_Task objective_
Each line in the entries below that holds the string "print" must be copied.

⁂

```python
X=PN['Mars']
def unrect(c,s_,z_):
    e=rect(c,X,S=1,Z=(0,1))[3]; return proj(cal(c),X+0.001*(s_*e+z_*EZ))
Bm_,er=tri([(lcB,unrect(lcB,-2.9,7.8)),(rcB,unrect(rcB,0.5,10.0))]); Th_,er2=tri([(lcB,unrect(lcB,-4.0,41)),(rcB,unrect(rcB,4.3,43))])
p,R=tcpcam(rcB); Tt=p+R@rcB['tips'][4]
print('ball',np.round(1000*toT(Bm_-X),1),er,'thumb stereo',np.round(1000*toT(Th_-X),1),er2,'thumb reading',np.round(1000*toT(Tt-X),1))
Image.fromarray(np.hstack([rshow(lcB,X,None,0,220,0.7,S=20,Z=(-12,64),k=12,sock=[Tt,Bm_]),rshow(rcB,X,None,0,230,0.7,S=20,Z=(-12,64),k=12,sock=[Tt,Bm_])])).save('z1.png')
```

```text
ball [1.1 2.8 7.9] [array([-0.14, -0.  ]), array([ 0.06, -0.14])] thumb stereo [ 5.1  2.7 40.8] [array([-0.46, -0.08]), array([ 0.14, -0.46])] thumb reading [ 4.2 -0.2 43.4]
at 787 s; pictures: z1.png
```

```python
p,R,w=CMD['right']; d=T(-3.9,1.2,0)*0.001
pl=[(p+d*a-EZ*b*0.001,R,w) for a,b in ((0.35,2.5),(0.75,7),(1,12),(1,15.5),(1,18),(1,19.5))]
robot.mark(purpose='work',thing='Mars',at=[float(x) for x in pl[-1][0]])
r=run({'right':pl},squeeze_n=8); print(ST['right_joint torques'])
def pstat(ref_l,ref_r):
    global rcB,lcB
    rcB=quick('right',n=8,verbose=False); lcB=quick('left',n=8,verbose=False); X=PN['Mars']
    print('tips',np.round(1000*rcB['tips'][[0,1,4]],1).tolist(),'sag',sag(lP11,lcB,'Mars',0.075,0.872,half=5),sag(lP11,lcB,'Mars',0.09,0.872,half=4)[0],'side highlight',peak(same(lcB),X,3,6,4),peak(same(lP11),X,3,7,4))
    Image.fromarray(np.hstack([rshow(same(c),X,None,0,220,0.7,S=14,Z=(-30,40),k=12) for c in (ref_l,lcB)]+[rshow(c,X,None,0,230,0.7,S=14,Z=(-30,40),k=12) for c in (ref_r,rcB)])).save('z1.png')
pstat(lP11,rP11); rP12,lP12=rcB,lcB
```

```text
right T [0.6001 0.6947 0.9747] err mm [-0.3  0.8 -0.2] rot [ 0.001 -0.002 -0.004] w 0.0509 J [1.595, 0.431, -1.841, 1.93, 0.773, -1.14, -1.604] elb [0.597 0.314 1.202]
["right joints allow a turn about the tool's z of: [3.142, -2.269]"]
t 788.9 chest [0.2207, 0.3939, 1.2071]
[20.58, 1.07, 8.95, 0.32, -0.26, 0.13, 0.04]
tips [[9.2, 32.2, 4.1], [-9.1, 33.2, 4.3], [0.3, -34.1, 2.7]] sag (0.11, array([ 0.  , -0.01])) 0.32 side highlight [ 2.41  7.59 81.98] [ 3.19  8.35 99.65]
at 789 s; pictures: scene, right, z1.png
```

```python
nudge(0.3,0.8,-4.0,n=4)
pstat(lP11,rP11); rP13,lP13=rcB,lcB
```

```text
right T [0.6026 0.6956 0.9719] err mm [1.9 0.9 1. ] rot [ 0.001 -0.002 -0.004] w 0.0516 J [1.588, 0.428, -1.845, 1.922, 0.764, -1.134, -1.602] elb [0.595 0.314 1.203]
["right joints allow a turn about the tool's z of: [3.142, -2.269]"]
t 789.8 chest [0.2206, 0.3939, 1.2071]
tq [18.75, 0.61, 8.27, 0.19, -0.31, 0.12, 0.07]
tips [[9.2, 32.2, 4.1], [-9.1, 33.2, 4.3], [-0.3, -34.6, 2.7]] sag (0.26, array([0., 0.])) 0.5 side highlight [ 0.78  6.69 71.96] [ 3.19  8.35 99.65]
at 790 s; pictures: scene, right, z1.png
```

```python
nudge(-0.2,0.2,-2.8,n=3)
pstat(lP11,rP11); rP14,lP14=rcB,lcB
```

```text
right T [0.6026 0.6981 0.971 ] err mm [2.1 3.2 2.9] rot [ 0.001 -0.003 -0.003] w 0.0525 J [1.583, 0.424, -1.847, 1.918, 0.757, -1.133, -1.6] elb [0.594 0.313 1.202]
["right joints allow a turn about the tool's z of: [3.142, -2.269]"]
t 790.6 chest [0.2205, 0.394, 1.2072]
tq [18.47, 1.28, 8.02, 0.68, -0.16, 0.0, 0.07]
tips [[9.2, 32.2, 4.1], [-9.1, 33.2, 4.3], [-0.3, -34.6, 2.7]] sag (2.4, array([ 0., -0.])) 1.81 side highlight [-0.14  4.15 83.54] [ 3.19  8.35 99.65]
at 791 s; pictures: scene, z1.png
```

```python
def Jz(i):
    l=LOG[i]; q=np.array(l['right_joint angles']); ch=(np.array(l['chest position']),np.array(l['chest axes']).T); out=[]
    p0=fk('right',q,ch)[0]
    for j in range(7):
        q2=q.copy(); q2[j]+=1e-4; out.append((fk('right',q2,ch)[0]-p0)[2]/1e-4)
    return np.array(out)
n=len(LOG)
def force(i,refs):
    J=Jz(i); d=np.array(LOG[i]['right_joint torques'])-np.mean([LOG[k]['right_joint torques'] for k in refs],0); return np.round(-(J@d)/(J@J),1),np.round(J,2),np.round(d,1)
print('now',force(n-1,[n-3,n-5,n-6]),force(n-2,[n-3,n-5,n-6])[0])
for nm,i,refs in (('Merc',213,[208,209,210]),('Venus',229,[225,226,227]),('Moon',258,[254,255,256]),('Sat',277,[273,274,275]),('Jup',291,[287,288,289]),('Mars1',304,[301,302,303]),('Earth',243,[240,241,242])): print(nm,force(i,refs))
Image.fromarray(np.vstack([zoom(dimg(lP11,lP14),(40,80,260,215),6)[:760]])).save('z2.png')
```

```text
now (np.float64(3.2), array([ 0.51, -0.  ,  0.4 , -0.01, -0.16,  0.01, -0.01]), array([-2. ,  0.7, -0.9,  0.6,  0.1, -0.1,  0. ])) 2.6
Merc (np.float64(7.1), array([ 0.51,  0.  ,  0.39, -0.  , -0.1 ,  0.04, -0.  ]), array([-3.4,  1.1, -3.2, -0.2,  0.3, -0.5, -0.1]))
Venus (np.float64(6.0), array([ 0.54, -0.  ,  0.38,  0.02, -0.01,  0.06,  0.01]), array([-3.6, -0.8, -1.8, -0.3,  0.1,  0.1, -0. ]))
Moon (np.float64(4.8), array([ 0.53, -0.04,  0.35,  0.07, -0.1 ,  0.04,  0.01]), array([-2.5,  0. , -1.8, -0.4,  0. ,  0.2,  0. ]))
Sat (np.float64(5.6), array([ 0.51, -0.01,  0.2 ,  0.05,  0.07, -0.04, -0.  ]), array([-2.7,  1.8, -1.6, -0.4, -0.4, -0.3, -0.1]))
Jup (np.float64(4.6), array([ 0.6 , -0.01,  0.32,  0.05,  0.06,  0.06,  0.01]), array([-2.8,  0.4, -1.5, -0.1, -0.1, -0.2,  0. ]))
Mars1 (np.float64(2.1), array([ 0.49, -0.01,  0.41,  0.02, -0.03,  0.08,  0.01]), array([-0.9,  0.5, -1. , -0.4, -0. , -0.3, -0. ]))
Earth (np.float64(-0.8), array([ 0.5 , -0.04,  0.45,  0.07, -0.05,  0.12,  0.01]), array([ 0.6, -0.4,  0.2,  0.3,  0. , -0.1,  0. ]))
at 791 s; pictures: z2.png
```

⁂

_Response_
print('ball',np.round(1000*toT(Bm_-X),1),er,'thumb stereo',np.round(1000*toT(Th_-X),1),er2,'thumb reading',np.round(1000*toT(Tt-X),1))
r=run({'right':pl},squeeze_n=8); print(ST['right_joint torques'])
    print('tips',np.round(1000*rcB['tips'][[0,1,4]],1).tolist(),'sag',sag(lP11,lcB,'Mars',0.075,0.872,half=5),sag(lP11,lcB,'Mars',0.09,0.872,half=4)[0],'side highlight',peak(same(lcB),X,3,6,4),peak(same(lP11),X,3,7,4))
print('now',force(n-1,[n-3,n-5,n-6]),force(n-2,[n-3,n-5,n-6])[0])
for nm,i,refs in (('Merc',213,[208,209,210]),('Venus',229,[225,226,227]),('Moon',258,[254,255,256]),('Sat',277,[273,274,275]),('Jup',291,[287,288,289]),('Mars1',304,[301,302,303]),('Earth',243,[240,241,242])): print(nm,force(i,refs))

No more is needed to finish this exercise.